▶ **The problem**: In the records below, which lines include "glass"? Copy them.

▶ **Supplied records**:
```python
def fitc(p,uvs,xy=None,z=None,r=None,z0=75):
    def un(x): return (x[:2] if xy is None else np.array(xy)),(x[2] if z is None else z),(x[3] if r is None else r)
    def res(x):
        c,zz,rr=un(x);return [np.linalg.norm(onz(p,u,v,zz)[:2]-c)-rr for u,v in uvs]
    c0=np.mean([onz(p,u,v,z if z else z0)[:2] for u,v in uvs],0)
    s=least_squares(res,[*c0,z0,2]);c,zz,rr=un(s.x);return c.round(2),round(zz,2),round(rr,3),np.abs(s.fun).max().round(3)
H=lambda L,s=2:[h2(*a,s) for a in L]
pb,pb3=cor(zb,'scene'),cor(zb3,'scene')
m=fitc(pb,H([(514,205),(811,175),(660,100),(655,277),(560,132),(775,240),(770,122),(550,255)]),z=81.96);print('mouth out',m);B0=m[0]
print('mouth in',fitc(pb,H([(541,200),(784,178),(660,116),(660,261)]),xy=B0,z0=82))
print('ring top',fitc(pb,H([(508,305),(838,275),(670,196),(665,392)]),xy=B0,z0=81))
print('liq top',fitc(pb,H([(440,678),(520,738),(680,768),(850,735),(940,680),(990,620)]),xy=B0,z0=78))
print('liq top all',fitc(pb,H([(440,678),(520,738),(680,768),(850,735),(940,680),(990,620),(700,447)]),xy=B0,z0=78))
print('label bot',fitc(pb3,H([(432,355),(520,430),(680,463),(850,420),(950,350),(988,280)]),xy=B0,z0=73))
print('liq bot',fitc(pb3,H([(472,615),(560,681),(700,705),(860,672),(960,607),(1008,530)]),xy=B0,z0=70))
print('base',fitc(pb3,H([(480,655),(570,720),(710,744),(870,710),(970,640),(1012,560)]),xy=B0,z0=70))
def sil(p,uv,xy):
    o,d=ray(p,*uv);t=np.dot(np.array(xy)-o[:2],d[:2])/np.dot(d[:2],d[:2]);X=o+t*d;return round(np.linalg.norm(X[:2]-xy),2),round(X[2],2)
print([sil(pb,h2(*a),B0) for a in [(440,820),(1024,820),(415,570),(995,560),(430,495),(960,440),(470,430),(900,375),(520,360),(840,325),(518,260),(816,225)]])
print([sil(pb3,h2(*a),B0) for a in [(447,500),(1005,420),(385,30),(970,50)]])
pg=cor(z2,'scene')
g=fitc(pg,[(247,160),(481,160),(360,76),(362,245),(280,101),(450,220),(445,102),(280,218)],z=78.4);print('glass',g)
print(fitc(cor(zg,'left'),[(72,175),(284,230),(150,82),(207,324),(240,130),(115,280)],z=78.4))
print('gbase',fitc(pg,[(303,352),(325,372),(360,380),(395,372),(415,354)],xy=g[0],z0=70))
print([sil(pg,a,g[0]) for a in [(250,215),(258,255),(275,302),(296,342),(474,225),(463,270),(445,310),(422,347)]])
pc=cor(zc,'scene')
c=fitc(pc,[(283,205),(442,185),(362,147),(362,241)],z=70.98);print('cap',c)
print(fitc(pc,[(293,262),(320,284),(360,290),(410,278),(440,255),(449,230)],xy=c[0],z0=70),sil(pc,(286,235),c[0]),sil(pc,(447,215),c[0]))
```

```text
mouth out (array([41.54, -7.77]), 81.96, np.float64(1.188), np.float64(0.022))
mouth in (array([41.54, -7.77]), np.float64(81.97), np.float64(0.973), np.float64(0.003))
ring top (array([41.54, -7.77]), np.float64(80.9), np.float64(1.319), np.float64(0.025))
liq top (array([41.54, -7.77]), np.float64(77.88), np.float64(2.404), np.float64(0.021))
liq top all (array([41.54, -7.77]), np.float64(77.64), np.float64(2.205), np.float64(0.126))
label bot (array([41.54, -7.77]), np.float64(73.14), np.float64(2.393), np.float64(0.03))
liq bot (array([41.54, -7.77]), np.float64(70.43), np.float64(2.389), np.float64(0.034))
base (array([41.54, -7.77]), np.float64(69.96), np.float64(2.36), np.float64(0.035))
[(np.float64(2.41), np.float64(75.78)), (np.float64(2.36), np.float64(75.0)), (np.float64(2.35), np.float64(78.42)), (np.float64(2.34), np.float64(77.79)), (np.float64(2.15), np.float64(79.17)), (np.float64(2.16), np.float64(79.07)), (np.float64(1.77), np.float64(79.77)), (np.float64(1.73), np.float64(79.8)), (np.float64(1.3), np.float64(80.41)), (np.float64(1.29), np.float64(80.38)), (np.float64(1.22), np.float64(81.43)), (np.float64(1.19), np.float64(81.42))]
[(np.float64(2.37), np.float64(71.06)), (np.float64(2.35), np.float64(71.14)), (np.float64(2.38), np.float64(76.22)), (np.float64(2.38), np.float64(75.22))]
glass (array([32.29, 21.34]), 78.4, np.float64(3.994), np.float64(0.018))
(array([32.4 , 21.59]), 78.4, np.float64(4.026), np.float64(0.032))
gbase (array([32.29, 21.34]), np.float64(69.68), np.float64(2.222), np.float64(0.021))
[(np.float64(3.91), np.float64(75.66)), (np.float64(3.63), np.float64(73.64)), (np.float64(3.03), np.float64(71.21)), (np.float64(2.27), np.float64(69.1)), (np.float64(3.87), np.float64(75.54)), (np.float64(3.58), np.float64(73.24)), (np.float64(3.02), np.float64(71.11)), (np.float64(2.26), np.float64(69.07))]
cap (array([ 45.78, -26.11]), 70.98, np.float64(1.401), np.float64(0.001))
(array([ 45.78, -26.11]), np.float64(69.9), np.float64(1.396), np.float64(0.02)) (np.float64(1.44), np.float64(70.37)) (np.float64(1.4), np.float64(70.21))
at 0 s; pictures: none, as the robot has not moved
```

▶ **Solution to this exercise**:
g=fitc(pg,[(247,160),(481,160),(360,76),(362,245),(280,101),(450,220),(445,102),(280,218)],z=78.4);print('glass',g)
glass (array([32.29, 21.34]), 78.4, np.float64(3.994), np.float64(0.018))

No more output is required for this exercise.